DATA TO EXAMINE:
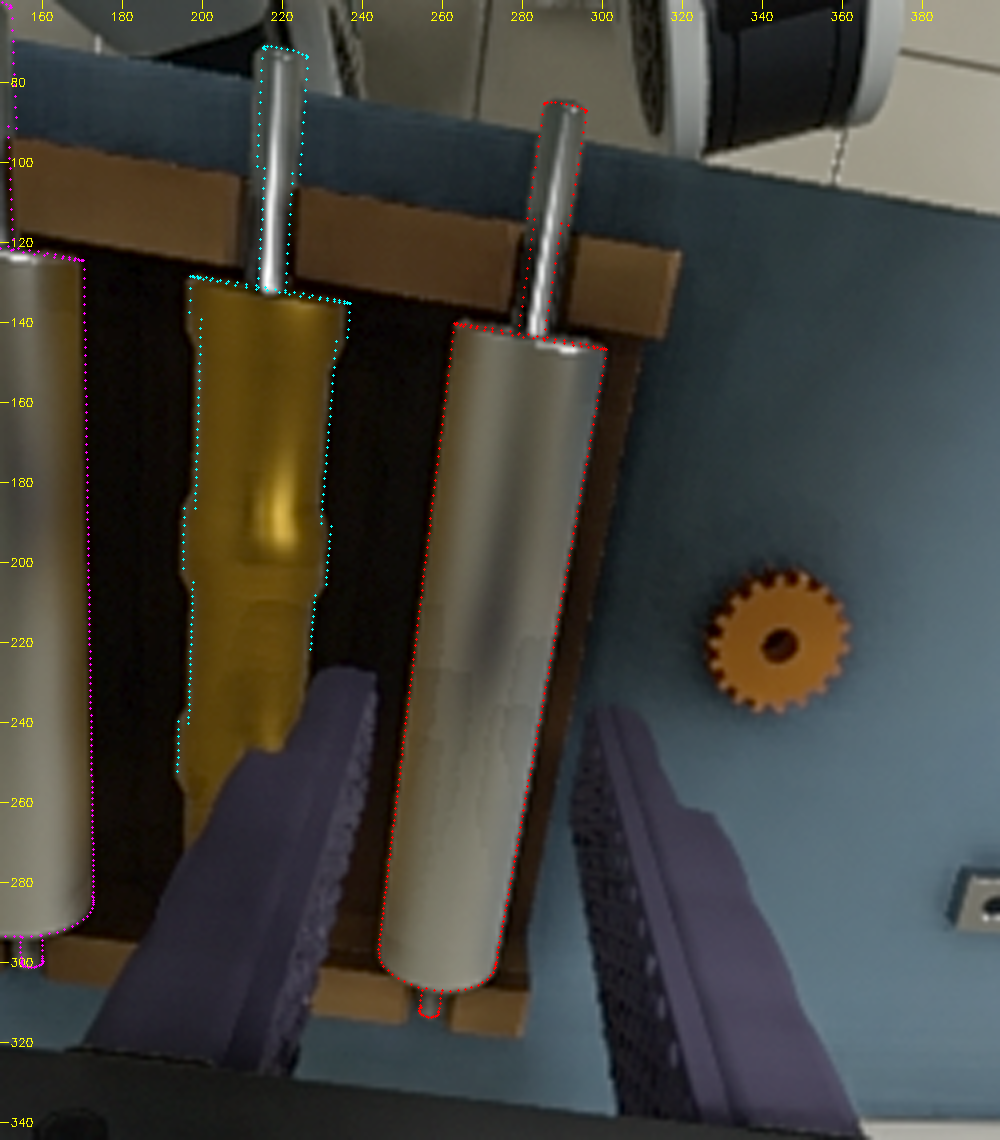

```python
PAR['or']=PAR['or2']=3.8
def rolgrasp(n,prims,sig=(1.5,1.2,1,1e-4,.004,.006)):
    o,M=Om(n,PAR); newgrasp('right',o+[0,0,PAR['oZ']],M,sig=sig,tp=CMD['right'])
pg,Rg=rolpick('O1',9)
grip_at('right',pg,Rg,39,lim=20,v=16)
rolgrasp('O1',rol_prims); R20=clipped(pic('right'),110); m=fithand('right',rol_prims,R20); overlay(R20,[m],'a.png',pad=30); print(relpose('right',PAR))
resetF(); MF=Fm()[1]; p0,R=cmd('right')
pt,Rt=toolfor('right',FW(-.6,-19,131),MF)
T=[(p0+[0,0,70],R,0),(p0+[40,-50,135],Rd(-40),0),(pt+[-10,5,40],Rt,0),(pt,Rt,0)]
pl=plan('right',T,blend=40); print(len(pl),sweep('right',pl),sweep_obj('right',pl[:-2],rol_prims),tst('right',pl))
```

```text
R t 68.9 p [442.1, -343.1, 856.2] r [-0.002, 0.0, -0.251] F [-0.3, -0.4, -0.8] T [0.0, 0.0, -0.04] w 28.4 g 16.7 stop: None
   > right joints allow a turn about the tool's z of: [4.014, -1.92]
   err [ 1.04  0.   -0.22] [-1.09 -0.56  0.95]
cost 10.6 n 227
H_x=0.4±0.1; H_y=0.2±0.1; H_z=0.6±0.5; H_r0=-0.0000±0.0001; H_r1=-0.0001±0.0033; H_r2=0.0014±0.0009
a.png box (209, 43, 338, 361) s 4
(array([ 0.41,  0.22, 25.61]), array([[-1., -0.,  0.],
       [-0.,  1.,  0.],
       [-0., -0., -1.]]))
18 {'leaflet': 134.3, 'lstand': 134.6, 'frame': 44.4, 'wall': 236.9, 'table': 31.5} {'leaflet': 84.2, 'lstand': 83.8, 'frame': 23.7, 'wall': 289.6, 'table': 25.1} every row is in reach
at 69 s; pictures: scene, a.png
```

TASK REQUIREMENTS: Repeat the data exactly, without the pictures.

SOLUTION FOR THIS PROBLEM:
```python
PAR['or']=PAR['or2']=3.8
def rolgrasp(n,prims,sig=(1.5,1.2,1,1e-4,.004,.006)):
    o,M=Om(n,PAR); newgrasp('right',o+[0,0,PAR['oZ']],M,sig=sig,tp=CMD['right'])
pg,Rg=rolpick('O1',9)
grip_at('right',pg,Rg,39,lim=20,v=16)
rolgrasp('O1',rol_prims); R20=clipped(pic('right'),110); m=fithand('right',rol_prims,R20); overlay(R20,[m],'a.png',pad=30); print(relpose('right',PAR))
resetF(); MF=Fm()[1]; p0,R=cmd('right')
pt,Rt=toolfor('right',FW(-.6,-19,131),MF)
T=[(p0+[0,0,70],R,0),(p0+[40,-50,135],Rd(-40),0),(pt+[-10,5,40],Rt,0),(pt,Rt,0)]
pl=plan('right',T,blend=40); print(len(pl),sweep('right',pl),sweep_obj('right',pl[:-2],rol_prims),tst('right',pl))
```

```text
R t 68.9 p [442.1, -343.1, 856.2] r [-0.002, 0.0, -0.251] F [-0.3, -0.4, -0.8] T [0.0, 0.0, -0.04] w 28.4 g 16.7 stop: None
   > right joints allow a turn about the tool's z of: [4.014, -1.92]
   err [ 1.04  0.   -0.22] [-1.09 -0.56  0.95]
cost 10.6 n 227
H_x=0.4±0.1; H_y=0.2±0.1; H_z=0.6±0.5; H_r0=-0.0000±0.0001; H_r1=-0.0001±0.0033; H_r2=0.0014±0.0009
a.png box (209, 43, 338, 361) s 4
(array([ 0.41,  0.22, 25.61]), array([[-1., -0.,  0.],
       [-0.,  1.,  0.],
       [-0., -0., -1.]]))
18 {'leaflet': 134.3, 'lstand': 134.6, 'frame': 44.4, 'wall': 236.9, 'table': 31.5} {'leaflet': 84.2, 'lstand': 83.8, 'frame': 23.7, 'wall': 289.6, 'table': 25.1} every row is in reach
at 69 s; pictures: scene, a.png
```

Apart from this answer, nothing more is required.